Пока не умрет на земле весна, —
Не кончит сердце стучать,
Пока за солнцем бежит луна, —
Как музыка, будут звучать.
Простые слова,
Смешные слова,
Всегда и везде все те же, —
Но вспыхнет любовь,
И все они вновь,
Как листья весенние, свежи!

Песенка о капитане

Жил отважный капитан,
Он объездил много стран,
И не раз он бороздил океан.
Раз пятнадцать он тонул,
Погибал среди акул,
Но ни разу даже глазом не моргнул,
И в беде,
И в бою
Напевал он всюду песенку свою:
— Капитан, капитан, улыбнитесь,
Ведь улыбка — это флаг корабля!
Капитан, капитан, подтянитесь,
Только смелым покоряются моря!
Но однажды капитан
Был в одной из дальних стран
И влюбился, как простой мальчуган.
Раз пятнадцать он краснел,
Заикался и бледнел,
Но ни разу улыбнуться не посмел.
Он мрачнел,
Он худел,
И никто ему по-дружески не спел:
— Капитан, капитан, улыбнитесь,
Ведь улыбка — это флаг корабля!
Капитан, капитан, подтянитесь,
Только смелым покоряются моря!
Лирика 30-х годов - i_010.jpg

Демьян Бедный

Еж

Где объявился еж, змее уж там не место.
«Вот черт щетинистый! Вот проклятущий бес-то!
Ну, погоди ужо: долг красен платежом!»
Змея задумала расправиться с ежом,
Но, силы собственной на это не имея,
Она пустилася вправлять мозги зверьку
   Хорьку:
«Приятель, погляди, что припасла к зиме я:
   Какого крупного ежа!
   Вот закусить кем можно плотно!
Одначе, дружбою с тобою дорожа,
Я это лакомство дарю тебе охотно.
Попробуешь, хорек, ежиного мясца,
   Ввек не захочешь есть иного!»
   Хорьку заманчиво и ново
Ежа испробовать. Бьет у хорька слюнца:
   «С какого взять его конца?»
    «Бери с любого!
     Бери с любого! —
Советует змея. — С любого, голубок!
Зубами можешь ты ему вцепится в бок
   Иль распороть ему брюшину,
Лишь не зевай!»
   Но еж свернулся уж в клубок.
   Хорь, изогнувши нервно спину,
   От хищной радости дрожа,
   Прыжком метнулся на ежа
   И напоролся… на щетину.
Змея шипит: «Дави! Дави его!

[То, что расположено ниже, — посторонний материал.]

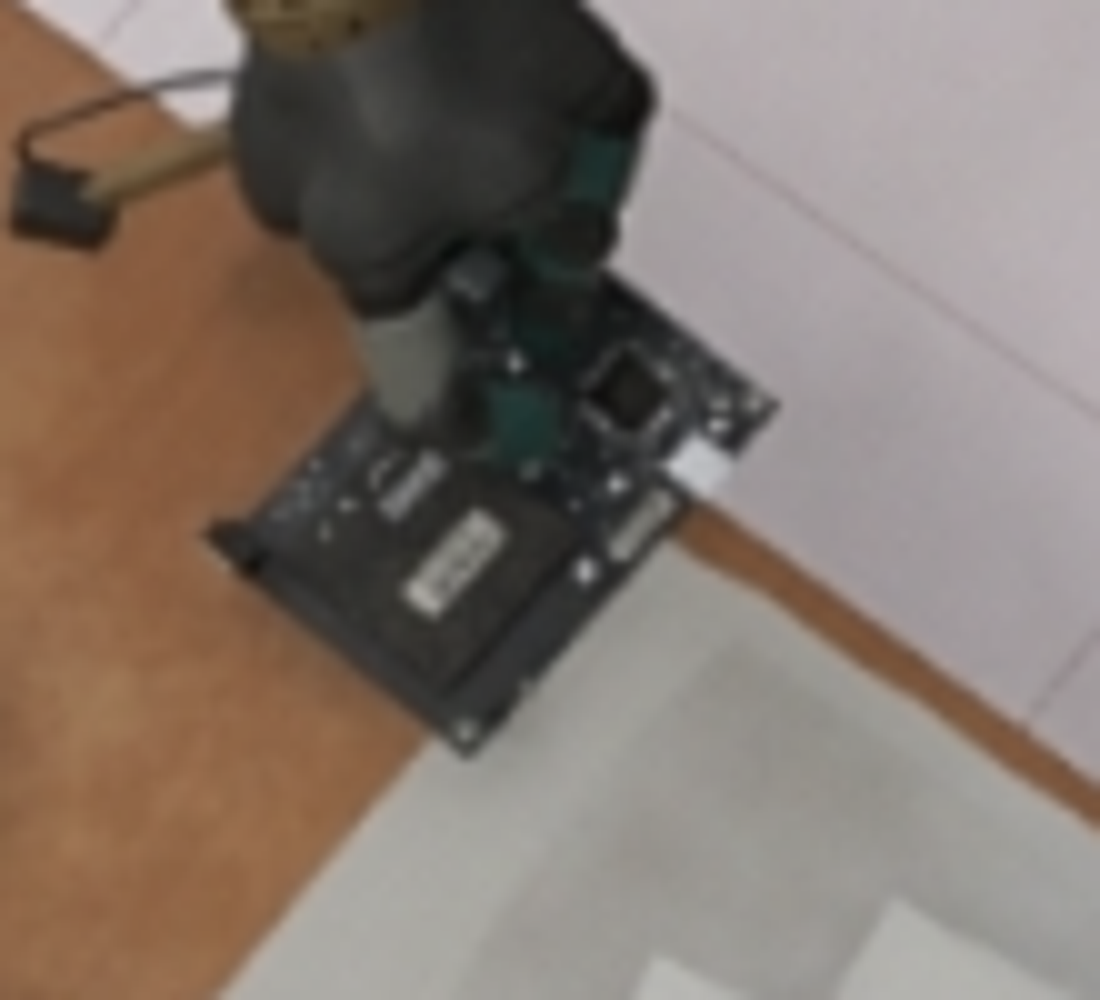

Дави!..
Да что ты пятишься? Ополоумел, что ли?!»
А у хорька темно в глазах от боли
   И морда вся в крови.
«Дави сама его! — сказал змее он злобно. —
   И ешь сама… без дележа.
Что до меня, то блюдо из ежа,
Мне кажется, не так-то уж съедобно!»
   Мораль: враги б давно вонзили в нас клыки,
   Когда б от хищников, грозящих нам войною,
   Не ограждали нас щетиною стальною
   Красноармейские штыки.

Пчела

   В саду зеленом и густом
   Пчела под розовым кустом
Заботливо и радостно жужжала.
   А под кустом змея лежала.
«Ах, пчелка, почему, скажи, судьба твоя
Счастливее гораздо, чем моя?»
   Сказала так пчеле змея:
«В одной чести с тобой мне быть бы надлежало.
   Людей мое пугает жало,
Но почему ж тогда тебе такая честь
И ты среди людей летаешь так привольно?
   И у тебя ведь жало есть,
Которым жалишь ты, и жалишь очень больно!»
«Скажу, ты главного, я вижу, не учла, —
    Змее ответила пчела, —
Что мы по-разному с тобою знамениты,
Что разное у нас с тобой житье-бытье,
Что ты пускаешь в ход оружие свое
Для нападения, я ж — только для защиты».

Слепой Афоня

Зла в Афоне нет и следу,
Предушевный паренек.
Любит вечером к соседу
Он зайти на огонек.
«Добрый вечер, Пал-Иваныч!»
И пожатие руки.
Пал-Иваныч с книгой на ночь:
Над евангельем Луки.
«Добрый вечер, друг Афоня!
Из райкома аль в райком?
Посиди, за чем погоня?
Побалуемся чайком».
Так уютно,
Так приютно,
Самоварчик так поет.
Пал-Иваныч поминутно
Чашку с чаем подает.
Говорит он так солидно,
Речь такую слушать век, —
Сразу видно,
Сразу видно,
Что хороший человек.
Есть грешок в нем: богомолен.
Ну да бог ему простит,
Сам живет он, — всем доволен
И предрика угостит.
Жил когда-то он богато,
А теперь наоборот.
Мало ль было что когда-то?
Нынче он, как весь народ.
Все в колхоз, и он туда же,
Подтянув себе живот.
Получилось как-то даже:
Он в колхозе счетовод.
На мудрейшие задачи
У него готов ответ:
«Как по части хлебосдачи,
Пал-Иваныч, сбою нет?»
Пал-Иваныч тихо крякнет:
«Первым делом важен план-с». —
Раз-другой на счетах брякнет
И покажет весь баланс.
«Вот себя заобеспечим…
Не умрет без нас Москва…»
Крыть его, глядишь, и нечем,
Потому что — голова.
Видно все как на ладони,
Вот какие, мол, дела.
Ясно сразу для Афони:
Хлебосдача тяжела.
Вот с весны в колхозе кони
Чтой-то стали подыхать.
Ясно сразу для Афони:
Всей запашки не вспахать.
Нет порядочной супони,
А не то что — хомута.
Ясно сразу для Афони:
Не колхоз, а срамота.
Люди — лодыри и сони…
Хоть бежать отсель бегом…
Ясно, ясно для Афони:
Пал-Иваныч прав кругом.
Искривил Афоня губы,
Ус досадливо грызет:
«Отчего бы, почему бы
Так колхозу не везет?
Враг бы нам подставил ногу,
Так с врагами — благодать:
Кулаков у нас, ей-богу,
Не слыхать и не видать!»
«Весь колхоз перепололи.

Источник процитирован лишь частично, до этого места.